The toughtest task for a daily newspaper — especially a small, cash-strapped one — is to fill the Monday morning news hole. Little or no staff over the weekend; a shortage of easy stories, like public meetings, official releases, and news conferences. So I can sympathize with the folks at the Bennington Banner for seizing on a story with a grabby header: Vermont ranks near the bottom in a national ranking of “parental input” into their children’s education.

Or, as the Banner ineptly put it:

Vermont recently ranked 45th out of the 51 states and Washington D.C. in a report designed to rank states based on how much power parents have over their childrens’ education.

Hey, congratulations to Puerto Rico! I guess they achieved statehood while nobody was looking.

There’s also the small matter of the double-plural form of “children.” But that’s not why I’m writing.

Why I’m writing is that the Banner swallowed, hook line and sinker, a bogus “study” from an ersatz “reform” group, the Center for Education Reform, which is part of the American Legislative Exchange Center (ALEC) web of innocuously-named astroturf organizations. And whose governing board is loaded with high-profile proponents of for-profit and charter schools.

If the Banner had spent two minutes on The Google, it could have uncovered that extremely relevant information, instead of regurgitating CER’s pregurgitated propaganda.

But really, you didn’t even need to go that far to realize that something was rotten in Denmark. Just take a gander at CER’s four — count ’em, four — criteria for evaluating parental input, thoughtfully entitled the Parent Power Index:

School choice, charter schools, online learning, and teacher quality.

Okay, the first two are gimmies. The only form of parental “input” recognized by CER is whether parents can choose their kids’ schools. Which kinda-sorta ignores the most important kinds of parental input available at every public school: teacher conferences, interactions with administrators, school board meetings, and school board elections.

See, public schools are, well, “public.” And members of the public can have just about as much input as they choose to have. Most teachers and administrators welcome parental involvement in their children’s education. And in my years covering school board meetings, I’ve seen countless examples of boards bending over backwards to accommodate the squeaky wheels among their constituencies.

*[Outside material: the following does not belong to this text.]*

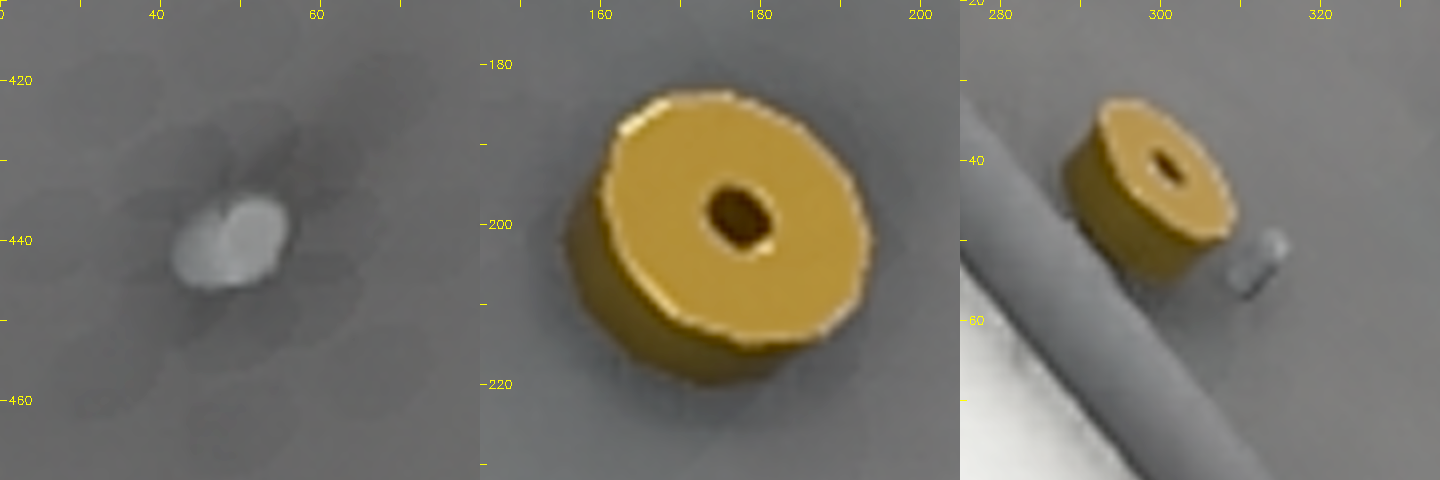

If your idea of “parental input” is limited to one single act of choice, not unlike going to Walmart to buy a new microwave, then I feel sorry for your children. But that’s how CER sees it.

The other two criteria sound more benign, but not when you read the fine print.

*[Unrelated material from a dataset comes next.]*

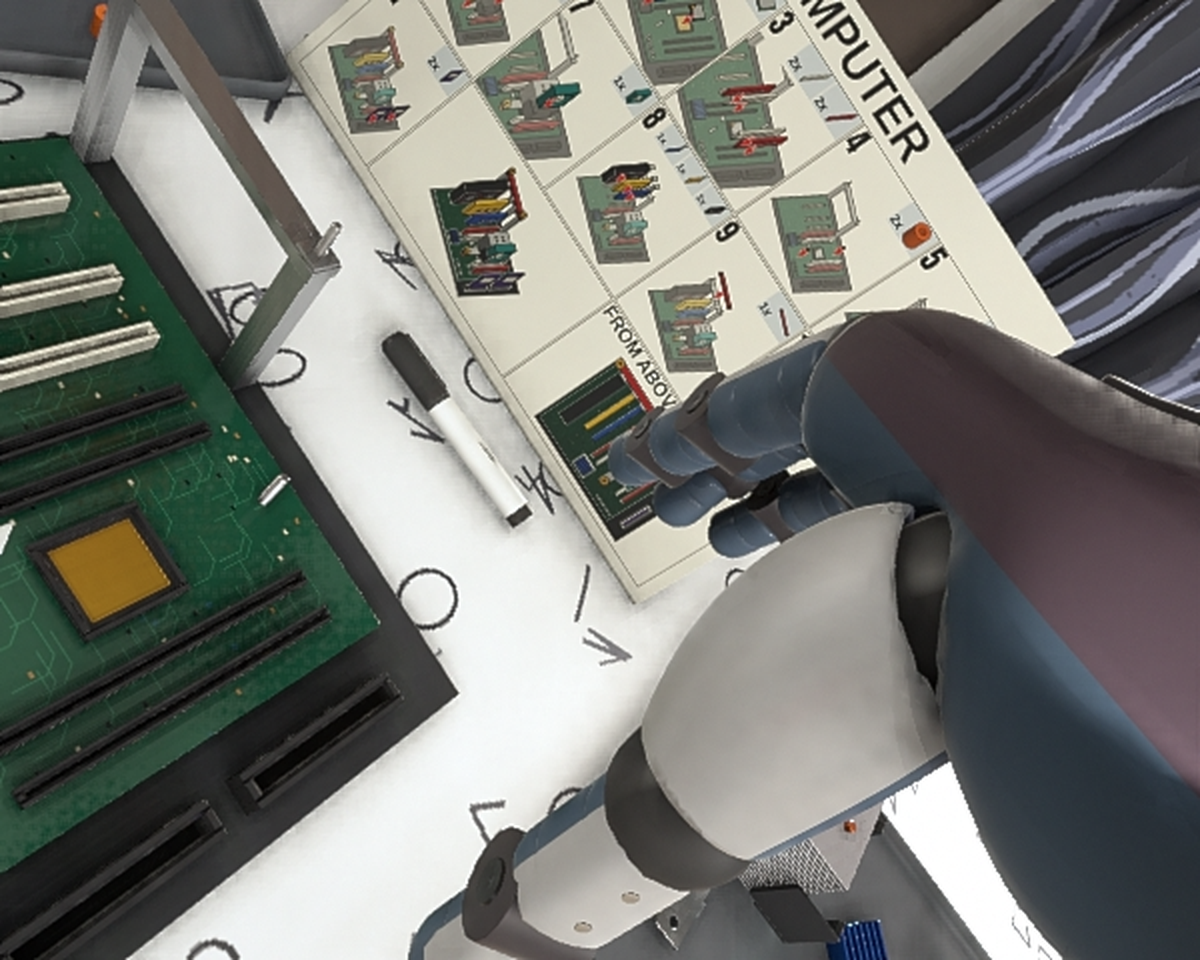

“Teacher quality” isn’t a measurement of, oh, the actual quality of a state’s teachers. It amounts to this: Are there state-mandated annual teacher evaluations? Are tenure and retention tied to those evaluations?

In other words, have the teachers’ unions been whipped into subservience?

As for the fourth, “online learning,” CER advocates the availability of “a full-time online caseload.” Which is great, if you want your kid’s education supplied by the University of Phoenix or some other for-profit scam artist.

I’m not saying there’s no place for online learning in K-12 education. But is it really one of the four pillars of “parental input”? No freakin’ way.

In short, this CER report is pure ALEC-style horse hockey. And the Banner should be ashamed of itself for uncritically serving it up to its readers.